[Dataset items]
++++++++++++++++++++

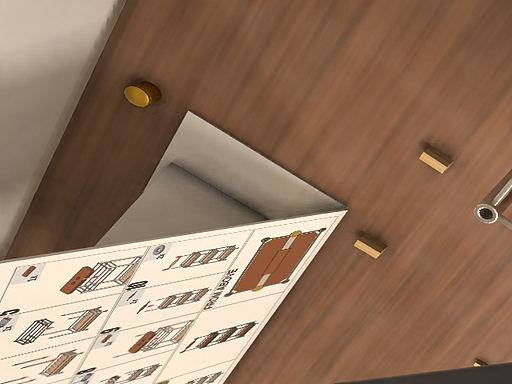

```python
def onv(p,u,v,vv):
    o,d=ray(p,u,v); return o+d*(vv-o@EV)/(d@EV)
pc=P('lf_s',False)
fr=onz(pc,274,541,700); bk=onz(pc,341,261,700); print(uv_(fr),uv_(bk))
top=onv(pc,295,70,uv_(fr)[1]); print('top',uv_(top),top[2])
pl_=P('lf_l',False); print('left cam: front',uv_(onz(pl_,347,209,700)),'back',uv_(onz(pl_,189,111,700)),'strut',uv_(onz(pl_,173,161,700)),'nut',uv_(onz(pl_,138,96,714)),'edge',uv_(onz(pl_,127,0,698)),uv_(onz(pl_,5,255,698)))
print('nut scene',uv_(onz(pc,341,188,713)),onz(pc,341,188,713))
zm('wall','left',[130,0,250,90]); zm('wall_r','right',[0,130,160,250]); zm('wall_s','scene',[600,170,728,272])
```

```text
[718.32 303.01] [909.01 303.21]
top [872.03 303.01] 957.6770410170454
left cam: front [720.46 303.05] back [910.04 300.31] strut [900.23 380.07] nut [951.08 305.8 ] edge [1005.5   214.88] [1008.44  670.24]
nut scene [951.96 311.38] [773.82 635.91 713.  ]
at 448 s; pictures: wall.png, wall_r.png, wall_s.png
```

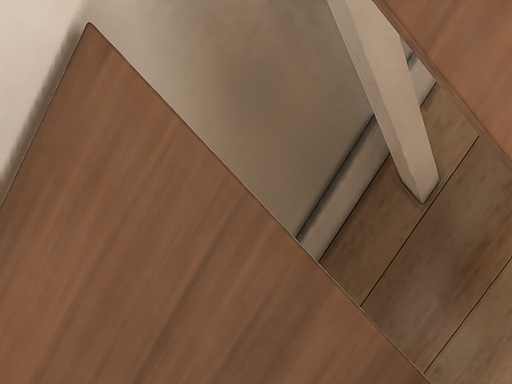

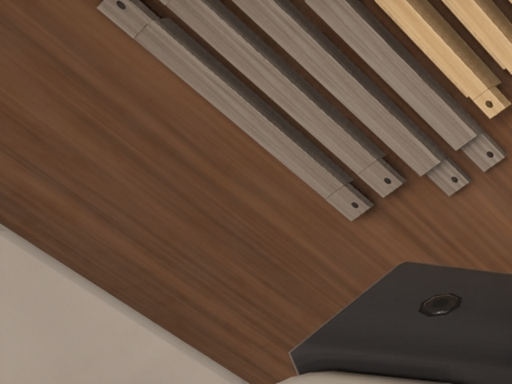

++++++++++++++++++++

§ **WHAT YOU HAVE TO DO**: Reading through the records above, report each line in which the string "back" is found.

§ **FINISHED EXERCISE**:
pl_=P('lf_l',False); print('left cam: front',uv_(onz(pl_,347,209,700)),'back',uv_(onz(pl_,189,111,700)),'strut',uv_(onz(pl_,173,161,700)),'nut',uv_(onz(pl_,138,96,714)),'edge',uv_(onz(pl_,127,0,698)),uv_(onz(pl_,5,255,698)))
left cam: front [720.46 303.05] back [910.04 300.31] strut [900.23 380.07] nut [951.08 305.8 ] edge [1005.5   214.88] [1008.44  670.24]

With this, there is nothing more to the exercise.